Opus
- Type: Student newspaper
- Format: Tabloid
- Owner(s): Newcastle University Students' Association
- Editor-in-chief: Tyler Bridges (NUSA Media Officer, 2019- present)
- Founded: 1954
- Political alignment: Left-wing
- Language: English
- Headquarters: Callaghan, NSW
- Price: Free
- Website: OPUS MAGAZINE

= Opus (University of Newcastle magazine) =

Opus is a student newspaper published at the University of Newcastle, Australia by the Newcastle University Students' Association (NUSA). Opus was founded in 1954 by then economics lecturer Cyril Renwick, at what was then the Newcastle University College of the University of New South Wales, in the Newcastle suburb of Callaghan. Renwick proposed a student journal to promote student unity and expression. Teaming up with his secretary's husband, George Kirkby, the first edition of Opus was a four-page broadsheet newspaper replete with the refinement and formality of 1950s journalism.

The format and style of Opus has changed many times throughout its history. The 1970s the publications name was briefly changed to The Stockton Ferry. In a 1998 interview, the late emeritus Professor Godfrey Tanner explained that

"[The Stockton Ferry was] the brainchild of James Beisers and his co-editor who were into drug reform. The idea being that readers would be encouraged to take short trips after reading its contents."

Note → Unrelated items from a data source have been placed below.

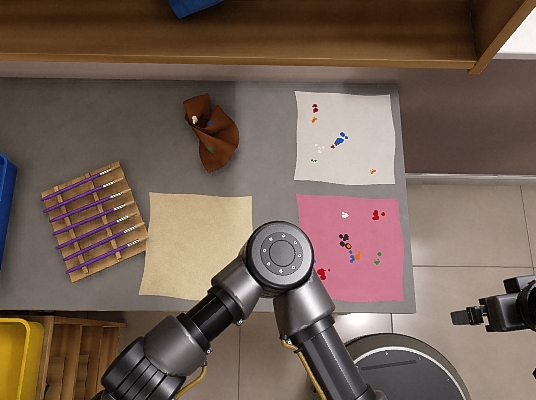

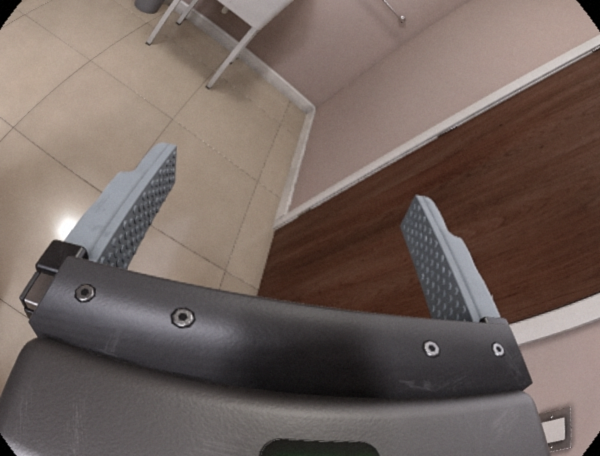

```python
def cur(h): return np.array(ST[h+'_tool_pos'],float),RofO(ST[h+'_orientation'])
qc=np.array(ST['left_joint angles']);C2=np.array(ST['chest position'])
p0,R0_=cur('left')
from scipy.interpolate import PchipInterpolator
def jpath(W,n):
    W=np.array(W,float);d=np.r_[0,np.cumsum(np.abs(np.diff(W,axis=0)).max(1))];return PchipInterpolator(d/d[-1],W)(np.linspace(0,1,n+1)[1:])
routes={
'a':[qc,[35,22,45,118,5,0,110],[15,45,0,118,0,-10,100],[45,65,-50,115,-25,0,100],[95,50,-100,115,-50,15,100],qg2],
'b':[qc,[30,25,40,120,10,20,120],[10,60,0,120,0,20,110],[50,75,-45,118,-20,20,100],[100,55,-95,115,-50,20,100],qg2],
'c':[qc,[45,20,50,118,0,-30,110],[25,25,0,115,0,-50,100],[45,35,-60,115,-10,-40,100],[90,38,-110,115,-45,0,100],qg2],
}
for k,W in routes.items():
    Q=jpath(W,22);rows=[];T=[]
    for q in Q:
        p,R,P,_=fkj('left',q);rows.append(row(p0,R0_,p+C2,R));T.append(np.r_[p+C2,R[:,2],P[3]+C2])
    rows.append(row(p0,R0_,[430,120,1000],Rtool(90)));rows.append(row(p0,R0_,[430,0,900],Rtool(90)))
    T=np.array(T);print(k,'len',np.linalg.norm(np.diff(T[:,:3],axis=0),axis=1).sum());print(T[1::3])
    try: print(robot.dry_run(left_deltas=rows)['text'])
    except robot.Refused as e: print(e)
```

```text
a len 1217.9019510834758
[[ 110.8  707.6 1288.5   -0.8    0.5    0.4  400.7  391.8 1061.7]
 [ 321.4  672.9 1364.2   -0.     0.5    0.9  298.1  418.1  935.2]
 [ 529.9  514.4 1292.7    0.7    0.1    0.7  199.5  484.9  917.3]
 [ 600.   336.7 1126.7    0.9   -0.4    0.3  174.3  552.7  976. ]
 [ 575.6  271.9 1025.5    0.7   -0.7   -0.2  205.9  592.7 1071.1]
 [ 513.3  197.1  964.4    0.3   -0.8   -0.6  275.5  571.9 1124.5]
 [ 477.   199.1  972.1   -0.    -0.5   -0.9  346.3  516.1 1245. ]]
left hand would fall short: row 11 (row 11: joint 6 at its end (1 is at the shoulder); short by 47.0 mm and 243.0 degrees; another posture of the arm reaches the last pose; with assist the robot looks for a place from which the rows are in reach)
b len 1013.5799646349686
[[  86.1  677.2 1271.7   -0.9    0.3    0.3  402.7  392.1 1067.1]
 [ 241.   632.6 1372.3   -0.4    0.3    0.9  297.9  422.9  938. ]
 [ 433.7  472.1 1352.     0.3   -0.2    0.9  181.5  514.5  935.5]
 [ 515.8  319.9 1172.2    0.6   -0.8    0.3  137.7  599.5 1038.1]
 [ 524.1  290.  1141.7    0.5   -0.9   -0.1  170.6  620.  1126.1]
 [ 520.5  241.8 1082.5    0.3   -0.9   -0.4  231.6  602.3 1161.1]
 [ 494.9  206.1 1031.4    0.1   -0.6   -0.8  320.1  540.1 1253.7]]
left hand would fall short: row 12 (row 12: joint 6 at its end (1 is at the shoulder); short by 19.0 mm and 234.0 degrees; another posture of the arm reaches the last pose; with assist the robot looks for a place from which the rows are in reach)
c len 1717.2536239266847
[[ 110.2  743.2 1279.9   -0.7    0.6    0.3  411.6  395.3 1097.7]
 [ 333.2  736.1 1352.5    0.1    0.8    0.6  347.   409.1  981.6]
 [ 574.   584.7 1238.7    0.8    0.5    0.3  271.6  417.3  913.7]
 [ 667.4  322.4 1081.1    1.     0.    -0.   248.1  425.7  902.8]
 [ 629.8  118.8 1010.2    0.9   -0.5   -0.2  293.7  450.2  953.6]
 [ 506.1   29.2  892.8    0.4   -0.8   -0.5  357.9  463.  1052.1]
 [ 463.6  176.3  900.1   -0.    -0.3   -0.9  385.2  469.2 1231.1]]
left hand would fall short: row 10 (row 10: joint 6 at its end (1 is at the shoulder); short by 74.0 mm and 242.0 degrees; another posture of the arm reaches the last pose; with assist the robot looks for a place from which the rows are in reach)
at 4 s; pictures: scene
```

A special edition of the magazine, released in 2002, and edited by BA graduate Matthew Glenn Ward commemorated the life of Godfrey Tanner, a prominent classics professor at the university who had died that year.

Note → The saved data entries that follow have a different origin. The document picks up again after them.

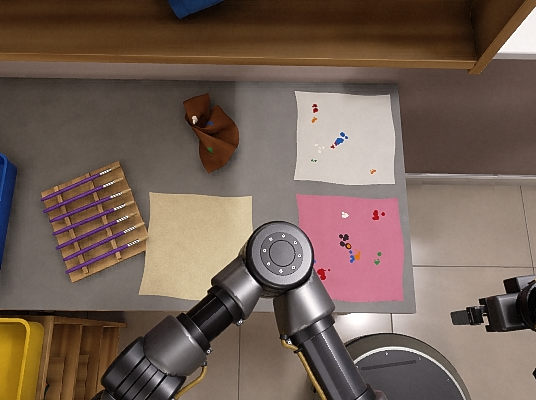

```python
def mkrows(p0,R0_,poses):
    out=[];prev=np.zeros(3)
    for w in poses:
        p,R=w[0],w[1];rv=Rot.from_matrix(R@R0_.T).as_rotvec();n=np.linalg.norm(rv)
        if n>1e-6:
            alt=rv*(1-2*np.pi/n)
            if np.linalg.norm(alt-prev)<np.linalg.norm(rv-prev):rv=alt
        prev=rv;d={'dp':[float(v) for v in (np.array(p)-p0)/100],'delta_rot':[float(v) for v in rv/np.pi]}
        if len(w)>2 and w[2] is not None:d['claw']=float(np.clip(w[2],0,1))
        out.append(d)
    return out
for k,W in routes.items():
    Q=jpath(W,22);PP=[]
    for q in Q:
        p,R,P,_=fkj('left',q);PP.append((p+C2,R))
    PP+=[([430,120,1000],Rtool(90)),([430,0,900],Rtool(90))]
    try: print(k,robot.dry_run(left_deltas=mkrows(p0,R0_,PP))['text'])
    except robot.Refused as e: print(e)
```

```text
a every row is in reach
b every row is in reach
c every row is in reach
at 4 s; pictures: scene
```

Opus takes its name from the former Newcastle City motto, finis coronat opus which is Latin for "completion crowns the work".

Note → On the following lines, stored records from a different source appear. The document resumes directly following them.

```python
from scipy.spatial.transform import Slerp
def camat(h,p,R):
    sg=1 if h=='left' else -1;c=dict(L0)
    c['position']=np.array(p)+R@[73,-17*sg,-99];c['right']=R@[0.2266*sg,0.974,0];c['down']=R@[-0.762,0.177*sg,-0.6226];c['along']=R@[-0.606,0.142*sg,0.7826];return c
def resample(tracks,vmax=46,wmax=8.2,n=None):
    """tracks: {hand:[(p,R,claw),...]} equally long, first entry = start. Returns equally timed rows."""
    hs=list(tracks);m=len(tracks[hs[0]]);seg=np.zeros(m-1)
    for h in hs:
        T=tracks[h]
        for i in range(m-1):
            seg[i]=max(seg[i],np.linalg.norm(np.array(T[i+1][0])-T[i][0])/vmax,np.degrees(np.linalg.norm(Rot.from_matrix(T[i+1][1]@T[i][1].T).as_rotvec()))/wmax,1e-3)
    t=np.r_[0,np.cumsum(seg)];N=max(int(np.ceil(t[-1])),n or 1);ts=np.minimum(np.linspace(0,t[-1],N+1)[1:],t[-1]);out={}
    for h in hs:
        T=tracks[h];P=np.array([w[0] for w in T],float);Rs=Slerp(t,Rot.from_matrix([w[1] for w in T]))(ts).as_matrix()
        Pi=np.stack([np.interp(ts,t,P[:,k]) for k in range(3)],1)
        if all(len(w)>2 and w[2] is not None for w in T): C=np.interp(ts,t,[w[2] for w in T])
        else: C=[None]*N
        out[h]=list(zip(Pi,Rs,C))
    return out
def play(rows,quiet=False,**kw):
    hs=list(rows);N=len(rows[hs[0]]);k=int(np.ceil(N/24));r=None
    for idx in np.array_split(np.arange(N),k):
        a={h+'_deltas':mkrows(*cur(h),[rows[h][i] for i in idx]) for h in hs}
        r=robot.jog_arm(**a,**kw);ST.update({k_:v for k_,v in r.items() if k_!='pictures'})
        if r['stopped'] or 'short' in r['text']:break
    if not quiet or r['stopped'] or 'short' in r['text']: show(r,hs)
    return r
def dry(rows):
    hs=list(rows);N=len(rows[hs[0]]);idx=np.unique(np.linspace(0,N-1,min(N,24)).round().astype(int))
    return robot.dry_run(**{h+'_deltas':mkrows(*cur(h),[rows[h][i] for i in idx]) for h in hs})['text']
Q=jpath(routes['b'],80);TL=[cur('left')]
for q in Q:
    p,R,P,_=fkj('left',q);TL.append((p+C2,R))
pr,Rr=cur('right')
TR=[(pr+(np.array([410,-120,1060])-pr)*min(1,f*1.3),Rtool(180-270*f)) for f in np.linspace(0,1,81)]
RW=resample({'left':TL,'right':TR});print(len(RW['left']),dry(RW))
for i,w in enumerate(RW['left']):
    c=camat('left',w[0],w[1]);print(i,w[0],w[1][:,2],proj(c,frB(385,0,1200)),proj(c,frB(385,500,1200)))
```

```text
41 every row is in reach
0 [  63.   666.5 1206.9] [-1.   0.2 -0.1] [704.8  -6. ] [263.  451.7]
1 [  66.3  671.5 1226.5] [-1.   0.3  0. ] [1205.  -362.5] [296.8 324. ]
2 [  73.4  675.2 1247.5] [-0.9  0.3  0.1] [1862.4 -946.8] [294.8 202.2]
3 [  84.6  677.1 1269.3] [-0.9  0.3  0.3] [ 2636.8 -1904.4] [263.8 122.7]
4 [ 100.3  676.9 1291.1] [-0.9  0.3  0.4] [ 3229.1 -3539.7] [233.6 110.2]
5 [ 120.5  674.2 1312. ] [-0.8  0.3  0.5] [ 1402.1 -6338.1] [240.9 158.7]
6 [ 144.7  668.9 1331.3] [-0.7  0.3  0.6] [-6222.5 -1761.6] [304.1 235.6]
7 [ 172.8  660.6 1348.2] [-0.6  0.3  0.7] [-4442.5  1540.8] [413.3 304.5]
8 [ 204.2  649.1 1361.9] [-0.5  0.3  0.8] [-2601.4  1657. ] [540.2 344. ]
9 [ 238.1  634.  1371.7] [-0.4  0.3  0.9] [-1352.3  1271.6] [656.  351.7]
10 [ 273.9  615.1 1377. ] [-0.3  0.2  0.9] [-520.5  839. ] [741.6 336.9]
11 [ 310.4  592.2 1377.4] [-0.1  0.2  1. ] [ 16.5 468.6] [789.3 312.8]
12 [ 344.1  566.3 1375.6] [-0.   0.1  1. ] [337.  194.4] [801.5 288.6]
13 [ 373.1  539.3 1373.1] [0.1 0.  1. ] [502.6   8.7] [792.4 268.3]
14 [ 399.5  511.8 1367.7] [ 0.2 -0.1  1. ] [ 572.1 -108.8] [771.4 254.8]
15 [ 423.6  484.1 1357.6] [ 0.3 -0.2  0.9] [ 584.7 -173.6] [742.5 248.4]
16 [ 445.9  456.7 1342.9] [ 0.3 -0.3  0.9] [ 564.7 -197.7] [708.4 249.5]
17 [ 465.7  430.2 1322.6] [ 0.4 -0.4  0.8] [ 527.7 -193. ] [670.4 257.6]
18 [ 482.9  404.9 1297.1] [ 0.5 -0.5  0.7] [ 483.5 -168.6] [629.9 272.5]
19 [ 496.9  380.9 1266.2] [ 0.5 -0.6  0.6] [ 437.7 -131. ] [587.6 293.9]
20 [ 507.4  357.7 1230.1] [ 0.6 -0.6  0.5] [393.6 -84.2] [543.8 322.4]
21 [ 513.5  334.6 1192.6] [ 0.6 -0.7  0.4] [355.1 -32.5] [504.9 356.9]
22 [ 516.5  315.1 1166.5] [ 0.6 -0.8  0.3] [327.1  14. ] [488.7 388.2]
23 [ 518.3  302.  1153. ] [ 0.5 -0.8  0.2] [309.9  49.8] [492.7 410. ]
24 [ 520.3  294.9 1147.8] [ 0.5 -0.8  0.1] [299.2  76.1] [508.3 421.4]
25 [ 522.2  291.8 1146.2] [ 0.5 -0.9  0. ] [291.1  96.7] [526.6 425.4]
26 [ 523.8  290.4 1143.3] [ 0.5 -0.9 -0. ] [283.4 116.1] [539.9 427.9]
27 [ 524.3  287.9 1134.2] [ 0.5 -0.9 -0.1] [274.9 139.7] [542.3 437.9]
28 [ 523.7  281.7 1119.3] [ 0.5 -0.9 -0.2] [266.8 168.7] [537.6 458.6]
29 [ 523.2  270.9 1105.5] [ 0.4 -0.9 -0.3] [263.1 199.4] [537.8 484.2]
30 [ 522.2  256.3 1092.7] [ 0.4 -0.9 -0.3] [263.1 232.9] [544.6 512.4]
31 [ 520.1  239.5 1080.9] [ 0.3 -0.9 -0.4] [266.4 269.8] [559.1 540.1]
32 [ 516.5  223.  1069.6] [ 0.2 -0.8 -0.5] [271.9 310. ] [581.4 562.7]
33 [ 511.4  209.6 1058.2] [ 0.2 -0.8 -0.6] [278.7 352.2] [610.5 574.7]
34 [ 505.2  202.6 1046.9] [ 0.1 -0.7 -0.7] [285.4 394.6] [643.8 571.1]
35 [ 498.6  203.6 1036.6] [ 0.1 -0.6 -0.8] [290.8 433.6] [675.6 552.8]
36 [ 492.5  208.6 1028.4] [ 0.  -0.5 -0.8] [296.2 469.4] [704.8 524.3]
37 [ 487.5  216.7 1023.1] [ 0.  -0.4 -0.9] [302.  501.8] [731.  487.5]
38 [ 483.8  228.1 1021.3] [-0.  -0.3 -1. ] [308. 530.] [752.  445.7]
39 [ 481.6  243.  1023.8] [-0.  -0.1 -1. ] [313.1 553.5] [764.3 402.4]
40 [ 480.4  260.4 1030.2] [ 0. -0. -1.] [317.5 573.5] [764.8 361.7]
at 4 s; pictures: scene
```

The implementation of voluntary student unionism by the Howard government in 2006 had a significant impact on the viability of student media across Australia, compulsory student union membership fees having been the major source of income for most. Opus has been able to continue publishing despite the new law.

Opus was rebranded and relaunched in 2016 after a period of stagnation.

Opus is edited by the UNSA Media Officer and a team of volunteers.

In 2018, Opus became a newspaper again, published monthly.

In 2020, Opus was taken over by UNSA and returned to reoccurring magazine publication with online publication as well.